It is apparent, especially during the holiday season, that Internet commerce has become an evolving substitute for traditional in-store shopping. In the area of federal identity theft protections, however, purchases over the Internet are not comparable to in-store transactions.
Under the Fair and Accurate Credit Transactions Act (“FACTA”), a person that accepts credit or debit card payments is prohibited from printing more than the last five digits of the card number or the expiration date on any receipt provided at the point of sale or transaction. The U.S. District Court for the Northern District of Illinois, however, recently determined that these FACTA prohibitions do not apply to email order confirmations related to Internet purchases. (Shlahtichman v. 1-800 CONTACTS (N.D. Ill. 2009)
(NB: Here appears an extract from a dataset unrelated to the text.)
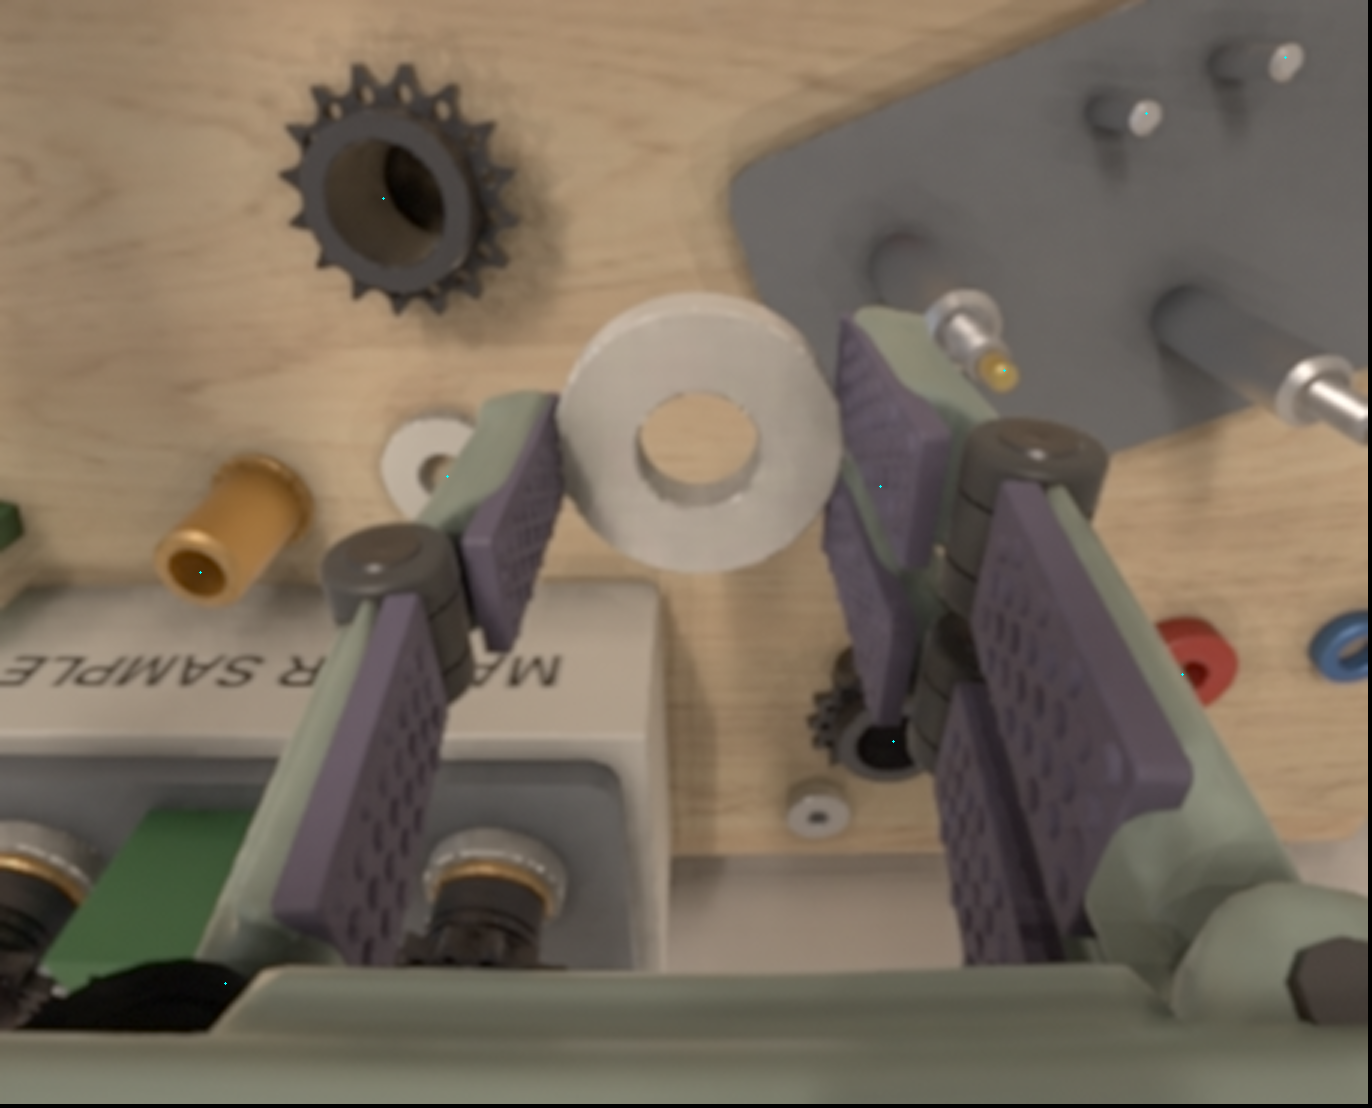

In Shlahtichman v. 1-800 CONTACTS, Inc., the plaintiff purchased contact lenses from the defendant through an Internet transaction with his credit card. The defendant sent the plaintiff a receipt through e-mail which contained the plaintiff’s credit card expiration date. The district court dismissed the plaintiff’s claim that the defendant’s actions were in violation of FACTA for two reasons: 1) an e-mail receipt is not an “electronically printed” receipt under FACTA; and 2) an e-mail receipt is not provided at a transaction’s point of sale.
(1) An e-mail receipt is not an electronically printed receipt under FACTA
The relevant FACTA prohibitions are limited to “receipts that are electronically printed.” The court examined the plain meaning of FACTA, as well prior case law analyzing FACTA’s language, and concluded, consistent with the majority of court opinions to date, that e-mail receipts are not “electronically printed” receipts. The judge noted that the word “print” means to transfer information onto paper and not to display on a computer screen. To emphasize the point that print could only refer to a tangible paper receipt, the judge quoted a prior case (Grabein v. Jupiterimages (S.D. Fla. 2008), noting that the definition of “print” only refers to a tangible, paper receipt. That is why a person “has to print a copy of his receipt to get it off of his computer; it is why the machine used to transfer text from a computer to paper is called a printer.”
The Shlahtichman court also looked at Congress’ intent underlying the FACTA, noting that the statute was only meant to prevent low levels of identity theft, such as using information on a receipt obtained from the trash. If FACTA were aimed at protecting email privacy, the court opined, Congress would have explicitly referenced e-mail, as it has done in other statutes.
(2) An e-mail receipt is not provided at a transaction’s point of sale
FACTA also requires that the receipt covered by the statute be provided “at the point of the sale or transaction.” According to the Shlahtichman court, Internet commerce has no tangible point of sale or transaction, and thus FACTA cannot apply to an e-mail receipt resulting from an Internet purchase. E-mail receipts are directed to an account that could be accessed anywhere in the world, and not specifically to the place or computer where the consumer made the purchase. The court concluded that the a point of sale or transaction could only exist in the context of printed paper receipts.
As the Internet continues to drive retail shopping to the virtual realm, with search engines, one-click transactions, and cyber promotions, FACTA’s identity theft protections may become more and more limited. Shoppers eschewing the crowds at the mall should be aware that if they leave their e-mail on view to others, they may not have recourse to relief under FACTA in the event their receipts show too much of their personal data.